According to the Circular Fibre Initiative: “Every second, the equivalent of one garbage truck of textiles is landfilled or burned. An estimated USD 500 billion value is lost every year due to clothing that’s barely worn and rarely recycled. If nothing changes, by 2050 the fashion industry will use up a quarter of the world’s carbon budget.”
There’s a growing movement seeking to counter this wasteful trend. Instead of fast fashion, some are choosing “slow fashion”, which is all about slowing down consumption, buying vintage clothes, remaking or remodelling clothing and building more conscious relationships with the workers in poorer nations who make our clothes.

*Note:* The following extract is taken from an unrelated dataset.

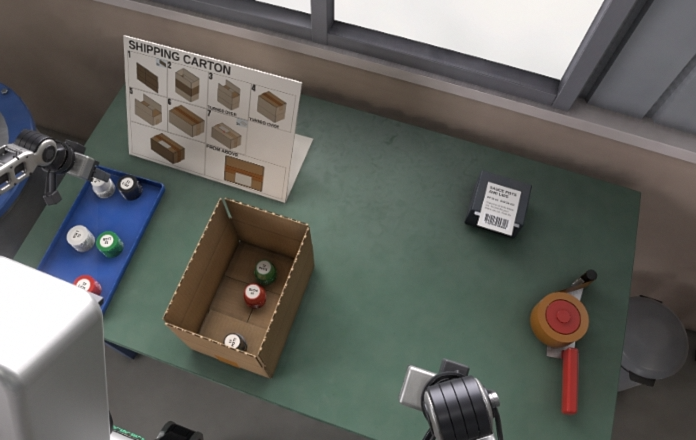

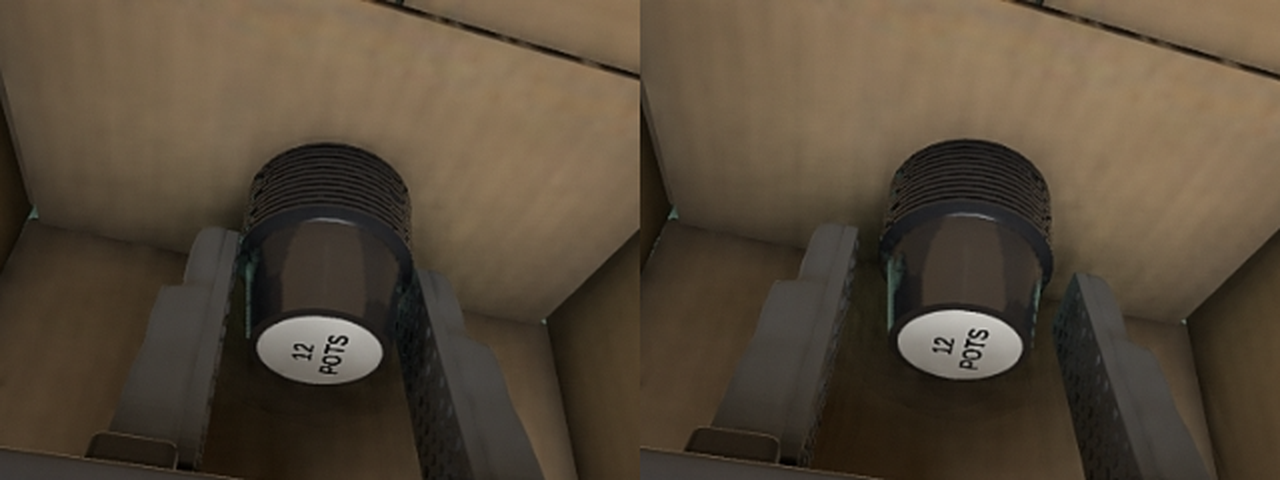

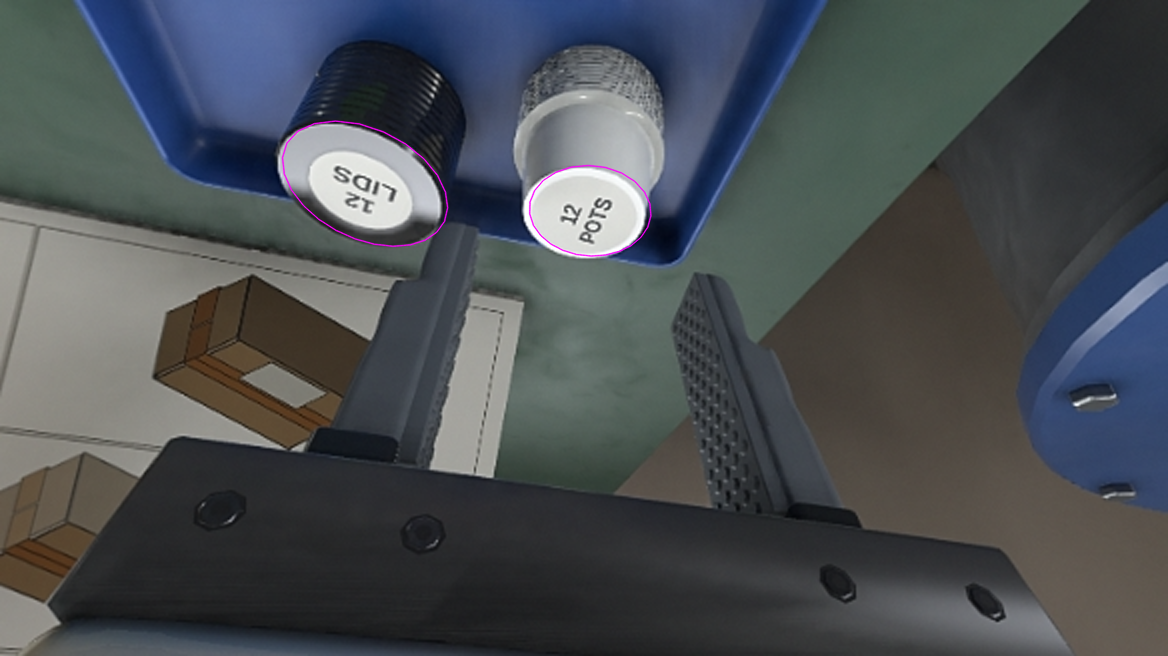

Part of the slow fashion movement is the trend – yes, still a hipster trend, but starting to take off – for “visible mending”. This is a way of wearing your slow fashion heart on your sleeve.
If your jumper gets a hole in it, darn it using a contrasting colour rather than seeking to hide the mend. If your shirt has a tear, add a colourful patch. There’s a young man in Brighton in the UK who is something of a guru in this regard. If you Google “Tom of Holland visible mending” you’ll see some of his beautiful work.
This week I had the pleasure of receiving some of the sewing and knitting paraphernalia of a friend’s grandmother who passed on last year.
I sat at the table for a slow hour untangling embroidery threads and leafing through copies of Golden Hands, the 1970s bible of dressmaking and home crafts. It made me remember my own childhood when it was cheaper to make clothes than it was to buy them off the rack.
It’s not just nostalgia making some of us return to that impulse: there are good environmental reasons as well.